The brief but intense Nor’easter two weekends back was bad news not only for the music groups that lost revenue but for the music-going public forced to miss a couple of the best concerts of the season. At the BSO, the week before Fidelio, James Levine returned with a reprise of Mahler’s overwhelming Third Symphony, which he last played with the BSO in 2001, seven months before 9/11 and nine months before he was named music director.
His essential conception remains unchanged. He focused on the symphony’s thistledown buoyancy and exuberant/alarming volatility, the way both within and among movements Mahler’s vision of the world, of the cosmos, keeps evolving from primal awe (a mixture of celebration and fear of the natural world) into a vision of spiritual transcendence. In this rare symphony that ends with a slow movement, Levine lets that music (marked “Slow. Peaceful. Deeply felt.”) unfold inch by inch, much more slowly than most conductors. But he never loses the thread, the underlying pulse. Opening night, the performance ran 15 minutes longer than the conclusion time listed in the program, but it never dragged.
You’d have to go back 28 years, to Claudio Abbado’s stirring version of Mahler’s Symphony No. 2 with the BSO, for the same kind of uplifting, wall-shaking communal experience. Although I continue to be moved by the interpretation, I was even more moved by the beautiful playing — from the very first bars. That opening horn call (James Sommerville), such a danger zone for horn players, was both grand and embracing. James Ferrillo’s oboe sang of yearning. Elizabeth Rowe’s flute seemed to embody spiritual purity. Concertmaster Malcolm Lowe’s violin offered serene consolation. And Thomas Rolfs, playing the off-stage third-movement posthorn solo with such clear, steady, and soulful tone, seemed to be delivering a message from another world.
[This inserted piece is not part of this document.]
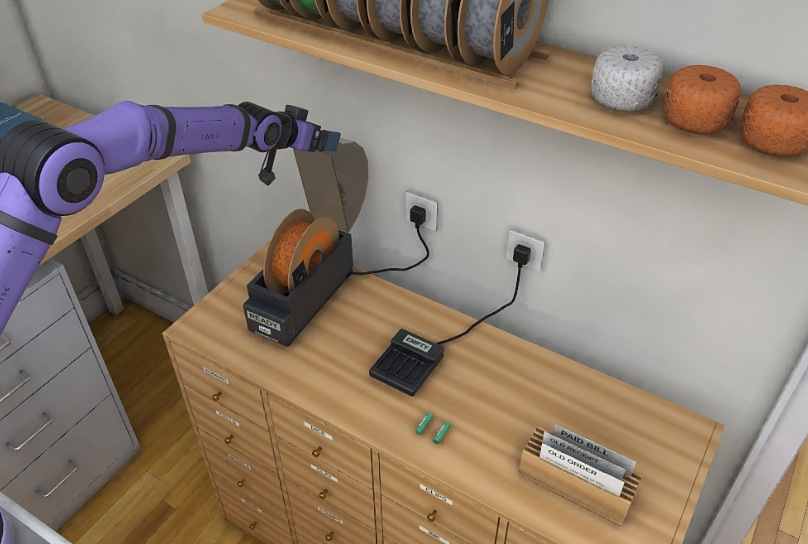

In the “Misterioso” fourth movement, the mezzo-soprano sings Nietzsche’s poem warning us to pay attention, reminding us that deep as pain is, joy is even deeper. In 2001, the singer was Lorraine Hunt Lieberson, and I don’t think I’ll ever hear a deeper performance. I didn’t ever want to hear anyone else. But Stephanie Blythe, with her voice more bronze than gold, her pinpoint accuracy and musical urgency, with the added warmth of Lowe’s violin and Robert Sheena’s English horn and Ferrillo’s stabbing oboe outcry, made me glad to hear her. The women of the Tanglewood Festival Chorus and the American Boychoir chiming like angels (and singing from memory) made memorable, heavenly contributions.